I want one with her father’s sense of direction and one who’s always lost, like me. I know they’re all out there, living in the hypothetical multiverse of potential genetic recombinance. My sons. My daughters. I want them all.

For me, it doesn’t break down so smoothly along gender lines. I don’t think there are just two kinds of kid and that once you have one of each you somehow “have it all.” I think the variations are endless and that they really don’t have much to do with gender at all. Would it be sad not to have a daughter? Sure. But no sadder than not having a child who likes Star Trek or shares my passion for cheesecake or reads or rollerblades or plays ping pong on the weekends. Every possibility seems amazing.
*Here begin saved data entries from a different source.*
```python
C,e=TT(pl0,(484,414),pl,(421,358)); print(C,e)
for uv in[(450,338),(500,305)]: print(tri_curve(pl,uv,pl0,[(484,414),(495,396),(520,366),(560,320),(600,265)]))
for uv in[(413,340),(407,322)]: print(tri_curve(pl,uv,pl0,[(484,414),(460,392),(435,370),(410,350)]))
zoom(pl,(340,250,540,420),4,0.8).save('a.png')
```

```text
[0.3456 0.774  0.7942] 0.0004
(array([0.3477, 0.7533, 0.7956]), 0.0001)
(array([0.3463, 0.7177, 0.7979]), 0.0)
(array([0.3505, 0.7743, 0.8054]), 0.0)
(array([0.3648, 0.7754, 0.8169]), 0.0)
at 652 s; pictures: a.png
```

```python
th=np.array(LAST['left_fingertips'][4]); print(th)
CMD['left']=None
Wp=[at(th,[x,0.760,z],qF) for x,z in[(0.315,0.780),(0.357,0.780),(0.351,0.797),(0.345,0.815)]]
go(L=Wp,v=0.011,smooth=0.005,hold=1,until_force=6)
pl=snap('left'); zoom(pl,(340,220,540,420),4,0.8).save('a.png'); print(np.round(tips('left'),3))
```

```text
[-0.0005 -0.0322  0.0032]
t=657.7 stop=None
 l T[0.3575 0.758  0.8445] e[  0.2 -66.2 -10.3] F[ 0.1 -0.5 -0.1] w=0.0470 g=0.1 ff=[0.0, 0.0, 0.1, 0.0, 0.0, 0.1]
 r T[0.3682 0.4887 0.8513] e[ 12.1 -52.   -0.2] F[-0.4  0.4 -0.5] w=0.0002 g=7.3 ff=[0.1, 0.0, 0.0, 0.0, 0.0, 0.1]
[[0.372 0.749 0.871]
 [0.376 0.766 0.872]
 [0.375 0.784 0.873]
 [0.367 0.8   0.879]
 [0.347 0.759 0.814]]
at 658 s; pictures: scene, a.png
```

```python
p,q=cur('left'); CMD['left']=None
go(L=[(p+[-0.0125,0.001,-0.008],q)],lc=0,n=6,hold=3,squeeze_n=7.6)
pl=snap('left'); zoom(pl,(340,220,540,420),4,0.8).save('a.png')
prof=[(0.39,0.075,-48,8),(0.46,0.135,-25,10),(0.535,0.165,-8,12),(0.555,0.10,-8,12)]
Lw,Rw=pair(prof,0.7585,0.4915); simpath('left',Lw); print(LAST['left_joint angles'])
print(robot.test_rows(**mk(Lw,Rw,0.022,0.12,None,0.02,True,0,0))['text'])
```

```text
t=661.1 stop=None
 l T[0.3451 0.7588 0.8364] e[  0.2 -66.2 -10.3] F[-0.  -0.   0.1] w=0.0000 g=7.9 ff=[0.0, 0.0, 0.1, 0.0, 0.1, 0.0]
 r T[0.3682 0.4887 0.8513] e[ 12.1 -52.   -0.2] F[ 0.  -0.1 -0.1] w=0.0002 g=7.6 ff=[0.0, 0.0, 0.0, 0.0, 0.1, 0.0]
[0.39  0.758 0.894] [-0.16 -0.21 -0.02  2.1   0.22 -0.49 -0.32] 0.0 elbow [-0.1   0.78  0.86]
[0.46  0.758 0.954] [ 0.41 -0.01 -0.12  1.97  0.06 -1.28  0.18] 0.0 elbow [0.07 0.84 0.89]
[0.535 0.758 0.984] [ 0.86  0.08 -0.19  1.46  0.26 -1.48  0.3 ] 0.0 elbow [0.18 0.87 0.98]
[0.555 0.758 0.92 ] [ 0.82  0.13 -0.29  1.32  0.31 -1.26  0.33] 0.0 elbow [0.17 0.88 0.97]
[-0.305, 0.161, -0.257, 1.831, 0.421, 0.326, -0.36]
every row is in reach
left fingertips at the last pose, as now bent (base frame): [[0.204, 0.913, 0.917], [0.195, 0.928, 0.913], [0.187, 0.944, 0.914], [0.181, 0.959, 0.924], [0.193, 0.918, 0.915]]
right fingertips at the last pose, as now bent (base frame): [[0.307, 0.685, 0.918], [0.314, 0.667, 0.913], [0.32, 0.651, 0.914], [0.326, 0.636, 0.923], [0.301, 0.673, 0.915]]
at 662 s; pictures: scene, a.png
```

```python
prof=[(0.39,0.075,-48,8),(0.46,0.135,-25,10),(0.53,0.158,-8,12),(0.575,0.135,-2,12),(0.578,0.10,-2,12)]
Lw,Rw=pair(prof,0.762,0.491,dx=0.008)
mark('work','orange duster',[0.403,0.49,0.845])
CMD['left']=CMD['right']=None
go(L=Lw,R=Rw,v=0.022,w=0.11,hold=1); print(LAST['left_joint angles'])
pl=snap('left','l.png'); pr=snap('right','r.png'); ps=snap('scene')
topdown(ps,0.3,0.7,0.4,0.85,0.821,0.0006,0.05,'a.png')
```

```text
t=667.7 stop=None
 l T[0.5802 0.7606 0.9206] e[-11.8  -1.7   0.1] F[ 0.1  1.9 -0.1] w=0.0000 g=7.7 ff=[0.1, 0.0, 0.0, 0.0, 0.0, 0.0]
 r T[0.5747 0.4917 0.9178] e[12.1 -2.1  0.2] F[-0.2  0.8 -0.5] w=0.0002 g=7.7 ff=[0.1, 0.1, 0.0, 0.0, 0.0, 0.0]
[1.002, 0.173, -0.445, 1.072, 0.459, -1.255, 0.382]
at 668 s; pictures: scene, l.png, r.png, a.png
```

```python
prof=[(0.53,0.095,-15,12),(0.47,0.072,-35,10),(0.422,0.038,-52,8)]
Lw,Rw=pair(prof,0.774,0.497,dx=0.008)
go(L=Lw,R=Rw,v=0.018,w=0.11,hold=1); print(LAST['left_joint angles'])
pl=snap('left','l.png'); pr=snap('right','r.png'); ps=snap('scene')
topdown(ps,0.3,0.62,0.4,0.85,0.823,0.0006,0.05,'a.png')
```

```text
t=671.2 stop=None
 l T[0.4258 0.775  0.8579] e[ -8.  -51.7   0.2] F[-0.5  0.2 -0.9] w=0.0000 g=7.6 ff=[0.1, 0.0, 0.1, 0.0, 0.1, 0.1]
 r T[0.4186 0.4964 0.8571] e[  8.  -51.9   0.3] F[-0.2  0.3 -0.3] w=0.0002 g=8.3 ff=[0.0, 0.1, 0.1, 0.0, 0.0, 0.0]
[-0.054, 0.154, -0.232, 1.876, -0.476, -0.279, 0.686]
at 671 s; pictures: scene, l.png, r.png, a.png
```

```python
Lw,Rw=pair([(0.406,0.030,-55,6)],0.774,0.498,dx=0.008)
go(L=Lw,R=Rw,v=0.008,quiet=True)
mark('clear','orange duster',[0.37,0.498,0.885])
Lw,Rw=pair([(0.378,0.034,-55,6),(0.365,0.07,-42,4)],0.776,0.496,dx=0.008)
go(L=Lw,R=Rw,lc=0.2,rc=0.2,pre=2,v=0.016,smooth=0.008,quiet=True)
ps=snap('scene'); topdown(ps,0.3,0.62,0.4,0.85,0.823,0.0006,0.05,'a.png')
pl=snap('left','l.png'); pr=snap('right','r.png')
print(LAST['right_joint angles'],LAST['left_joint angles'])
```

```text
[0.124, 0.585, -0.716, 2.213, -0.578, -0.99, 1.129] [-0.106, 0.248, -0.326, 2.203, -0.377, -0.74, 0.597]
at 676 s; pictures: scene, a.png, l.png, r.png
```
Of course, I’ll be okay with just one more happy, healthy child. Whoever he or she is, that will be enough. But in my fantasy, I would live in all possible worlds. I would know them all. I would stroke their curly hair, their straight hair, their brown hair, their red hair. I’d touch their freckles and scars. They’d be tall and short and thin and thick. They’d be funny and charming and athletic and sensitive and careful and careless and carefree.

There would be so many, I couldn’t possibly name them all, but I’d love them anyway. Sometimes I can feel them, already living inside my heart. It makes me sad to know that most of them are children I’ll never get to meet.

But I am grateful for the opportunity to meet this one more. And whether it’s a girl or a boy doesn’t matter. It’s mine. And I already can’t wait to find out who it is.